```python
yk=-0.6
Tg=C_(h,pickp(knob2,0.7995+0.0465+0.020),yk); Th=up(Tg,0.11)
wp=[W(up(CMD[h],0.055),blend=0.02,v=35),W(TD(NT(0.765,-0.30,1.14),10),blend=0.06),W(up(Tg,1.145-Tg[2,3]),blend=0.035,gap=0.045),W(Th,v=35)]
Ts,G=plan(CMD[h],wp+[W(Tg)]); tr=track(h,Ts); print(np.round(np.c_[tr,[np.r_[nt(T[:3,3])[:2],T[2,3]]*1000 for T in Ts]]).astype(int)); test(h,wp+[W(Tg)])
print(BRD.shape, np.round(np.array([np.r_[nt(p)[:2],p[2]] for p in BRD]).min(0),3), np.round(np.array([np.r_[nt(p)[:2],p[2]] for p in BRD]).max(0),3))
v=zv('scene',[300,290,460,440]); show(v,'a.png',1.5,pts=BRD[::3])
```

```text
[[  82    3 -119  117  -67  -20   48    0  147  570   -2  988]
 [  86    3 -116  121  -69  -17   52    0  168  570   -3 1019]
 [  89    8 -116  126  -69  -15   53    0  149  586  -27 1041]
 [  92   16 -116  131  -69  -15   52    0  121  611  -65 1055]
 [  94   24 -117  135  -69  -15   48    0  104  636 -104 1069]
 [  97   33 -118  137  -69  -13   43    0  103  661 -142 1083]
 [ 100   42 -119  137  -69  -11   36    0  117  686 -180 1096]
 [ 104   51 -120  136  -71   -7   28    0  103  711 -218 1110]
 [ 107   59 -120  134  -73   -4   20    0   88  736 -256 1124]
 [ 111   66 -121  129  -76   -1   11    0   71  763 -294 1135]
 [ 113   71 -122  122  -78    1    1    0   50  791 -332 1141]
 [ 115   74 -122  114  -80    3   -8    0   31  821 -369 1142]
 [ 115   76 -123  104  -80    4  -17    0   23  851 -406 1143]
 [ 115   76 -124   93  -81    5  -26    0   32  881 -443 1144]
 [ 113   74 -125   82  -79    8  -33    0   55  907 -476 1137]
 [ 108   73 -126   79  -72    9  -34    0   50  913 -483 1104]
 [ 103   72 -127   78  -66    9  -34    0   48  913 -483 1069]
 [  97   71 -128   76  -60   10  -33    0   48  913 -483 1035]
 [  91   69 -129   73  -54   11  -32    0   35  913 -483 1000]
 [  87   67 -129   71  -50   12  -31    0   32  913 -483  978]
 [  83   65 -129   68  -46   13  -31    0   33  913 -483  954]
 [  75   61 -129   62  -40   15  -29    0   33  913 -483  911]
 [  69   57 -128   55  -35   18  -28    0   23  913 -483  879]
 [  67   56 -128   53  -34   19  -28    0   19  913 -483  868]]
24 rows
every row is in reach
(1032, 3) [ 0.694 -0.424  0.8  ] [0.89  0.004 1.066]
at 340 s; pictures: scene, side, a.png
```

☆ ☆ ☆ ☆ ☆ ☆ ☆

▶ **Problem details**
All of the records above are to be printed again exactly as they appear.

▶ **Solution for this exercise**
```python
yk=-0.6
Tg=C_(h,pickp(knob2,0.7995+0.0465+0.020),yk); Th=up(Tg,0.11)
wp=[W(up(CMD[h],0.055),blend=0.02,v=35),W(TD(NT(0.765,-0.30,1.14),10),blend=0.06),W(up(Tg,1.145-Tg[2,3]),blend=0.035,gap=0.045),W(Th,v=35)]
Ts,G=plan(CMD[h],wp+[W(Tg)]); tr=track(h,Ts); print(np.round(np.c_[tr,[np.r_[nt(T[:3,3])[:2],T[2,3]]*1000 for T in Ts]]).astype(int)); test(h,wp+[W(Tg)])
print(BRD.shape, np.round(np.array([np.r_[nt(p)[:2],p[2]] for p in BRD]).min(0),3), np.round(np.array([np.r_[nt(p)[:2],p[2]] for p in BRD]).max(0),3))
v=zv('scene',[300,290,460,440]); show(v,'a.png',1.5,pts=BRD[::3])
```

```text
[[  82    3 -119  117  -67  -20   48    0  147  570   -2  988]
 [  86    3 -116  121  -69  -17   52    0  168  570   -3 1019]
 [  89    8 -116  126  -69  -15   53    0  149  586  -27 1041]
 [  92   16 -116  131  -69  -15   52    0  121  611  -65 1055]
 [  94   24 -117  135  -69  -15   48    0  104  636 -104 1069]
 [  97   33 -118  137  -69  -13   43    0  103  661 -142 1083]
 [ 100   42 -119  137  -69  -11   36    0  117  686 -180 1096]
 [ 104   51 -120  136  -71   -7   28    0  103  711 -218 1110]
 [ 107   59 -120  134  -73   -4   20    0   88  736 -256 1124]
 [ 111   66 -121  129  -76   -1   11    0   71  763 -294 1135]
 [ 113   71 -122  122  -78    1    1    0   50  791 -332 1141]
 [ 115   74 -122  114  -80    3   -8    0   31  821 -369 1142]
 [ 115   76 -123  104  -80    4  -17    0   23  851 -406 1143]
 [ 115   76 -124   93  -81    5  -26    0   32  881 -443 1144]
 [ 113   74 -125   82  -79    8  -33    0   55  907 -476 1137]
 [ 108   73 -126   79  -72    9  -34    0   50  913 -483 1104]
 [ 103   72 -127   78  -66    9  -34    0   48  913 -483 1069]
 [  97   71 -128   76  -60   10  -33    0   48  913 -483 1035]
 [  91   69 -129   73  -54   11  -32    0   35  913 -483 1000]
 [  87   67 -129   71  -50   12  -31    0   32  913 -483  978]
 [  83   65 -129   68  -46   13  -31    0   33  913 -483  954]
 [  75   61 -129   62  -40   15  -29    0   33  913 -483  911]
 [  69   57 -128   55  -35   18  -28    0   23  913 -483  879]
 [  67   56 -128   53  -34   19  -28    0   19  913 -483  868]]
24 rows
every row is in reach
(1032, 3) [ 0.694 -0.424  0.8  ] [0.89  0.004 1.066]
at 340 s; pictures: scene, side, a.png
```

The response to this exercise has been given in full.